The first Gift fell onto a pig farm in New England. It popped into existence five metres above a ramshackle outhouse, dropped through the roof, bounced off a cistern and demolished a wheel-less tractor driving a band saw.

Bruce Losey came running out of the house clutching his sporting carbine and ready to blast any interloper to Kingdom Come. All he found was what looked like a gigantic bundle of Peacock feathers on top of his tractor, which was lying on its side leaking fuel and looking like it would never work again. Bruce looked up through the hole in the roof and spat into a pile of cut logs, 'Goddamned S.S.T.s.'

He tried to shift the object that had bust up his tractor, smashed his roof and dented his cistern, but leapt away when it burned his hands. He went back to the house watching the sky warily, and called the police.
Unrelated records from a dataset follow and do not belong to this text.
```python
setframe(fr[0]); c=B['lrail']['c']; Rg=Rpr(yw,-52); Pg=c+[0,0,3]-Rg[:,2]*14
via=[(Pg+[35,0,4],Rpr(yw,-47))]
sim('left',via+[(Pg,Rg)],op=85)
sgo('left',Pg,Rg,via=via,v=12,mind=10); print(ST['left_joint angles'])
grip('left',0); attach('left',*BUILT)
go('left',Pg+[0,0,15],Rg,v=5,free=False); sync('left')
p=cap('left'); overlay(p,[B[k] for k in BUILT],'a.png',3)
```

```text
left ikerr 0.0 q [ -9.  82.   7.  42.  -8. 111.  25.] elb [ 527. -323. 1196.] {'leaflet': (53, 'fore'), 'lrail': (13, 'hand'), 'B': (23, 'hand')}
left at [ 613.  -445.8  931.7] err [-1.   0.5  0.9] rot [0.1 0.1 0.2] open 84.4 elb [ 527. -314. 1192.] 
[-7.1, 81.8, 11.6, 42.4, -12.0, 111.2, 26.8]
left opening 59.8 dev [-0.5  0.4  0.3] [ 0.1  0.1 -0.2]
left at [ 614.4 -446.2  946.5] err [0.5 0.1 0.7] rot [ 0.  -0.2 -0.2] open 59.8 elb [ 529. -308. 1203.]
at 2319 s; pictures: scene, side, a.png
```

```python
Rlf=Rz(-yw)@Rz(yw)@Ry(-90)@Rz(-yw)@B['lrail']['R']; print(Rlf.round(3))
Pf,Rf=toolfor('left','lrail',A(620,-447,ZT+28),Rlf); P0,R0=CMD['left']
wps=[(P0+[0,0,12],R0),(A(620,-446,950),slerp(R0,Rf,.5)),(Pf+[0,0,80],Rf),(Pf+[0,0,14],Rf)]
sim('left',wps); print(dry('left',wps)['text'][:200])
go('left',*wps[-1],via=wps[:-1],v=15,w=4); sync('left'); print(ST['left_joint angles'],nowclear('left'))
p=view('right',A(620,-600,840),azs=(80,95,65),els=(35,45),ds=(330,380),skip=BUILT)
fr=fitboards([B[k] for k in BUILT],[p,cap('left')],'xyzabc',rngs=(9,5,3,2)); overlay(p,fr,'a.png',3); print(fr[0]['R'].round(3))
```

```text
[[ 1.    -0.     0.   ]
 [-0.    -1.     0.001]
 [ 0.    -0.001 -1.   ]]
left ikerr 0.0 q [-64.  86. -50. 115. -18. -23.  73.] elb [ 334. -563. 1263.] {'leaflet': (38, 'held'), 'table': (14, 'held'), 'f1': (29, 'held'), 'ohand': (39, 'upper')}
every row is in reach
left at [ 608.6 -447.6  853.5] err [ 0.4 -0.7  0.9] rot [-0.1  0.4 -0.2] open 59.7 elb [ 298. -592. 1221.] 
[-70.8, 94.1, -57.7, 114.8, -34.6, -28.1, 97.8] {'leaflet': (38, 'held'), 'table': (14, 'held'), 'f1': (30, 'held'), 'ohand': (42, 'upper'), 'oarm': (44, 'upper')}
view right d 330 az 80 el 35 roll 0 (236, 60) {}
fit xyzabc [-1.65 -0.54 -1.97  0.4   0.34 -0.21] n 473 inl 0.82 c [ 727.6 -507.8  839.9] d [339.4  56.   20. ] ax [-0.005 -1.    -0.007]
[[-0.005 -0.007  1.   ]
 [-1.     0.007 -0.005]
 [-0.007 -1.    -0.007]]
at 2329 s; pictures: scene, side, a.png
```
Cesare Borges, head of the mighty Industrial Military Combines Corporation, sat in his office reading a fascinating article called Prayer: A Guide to Investment? The office intercom buzzed.

'What?'

'Professor Feldman to see you, sir.'

'Who?'

'A Professor Feldman, sir.'

'Oh yeah?'

'Yes, sir. He says he has the results of the preliminary development work on… ', there was some talking Cesare didn’t catch, '… on the Alternative Resources Project.'

'The what?'

'The Alternative Resources Project, sir. It was set up last year, it seems. The professor has been waiting for some time, sir.'

'I’ll see him later,' Cesare said, clicking the intercom off and going back to the Reader’s Digest.

'Hell, I don’t know what it is.'

'I think it fell off an S.S.T.'

The patrolman rubbed his chin. The other cop was poking a stick at the bundle lying across the old tractor. The thing was about three metres long and one in diameter, and whatever it was its colours kept shifting and changing, and whenever anything touched it, it got hot. The tip of the stick smoked.

'Who should we tell about this anyway?' said the cop with the stick. He wanted to have this cleared up as quickly as possible and get away from the smell of pigs coming from the barn across the yard.

'I guess… the F.A.A.,' said the other, 'or maybe the Air Force. I dunno.' He took off his cap and fiddled with the badge, breathing on it and polishing it on his sleeve.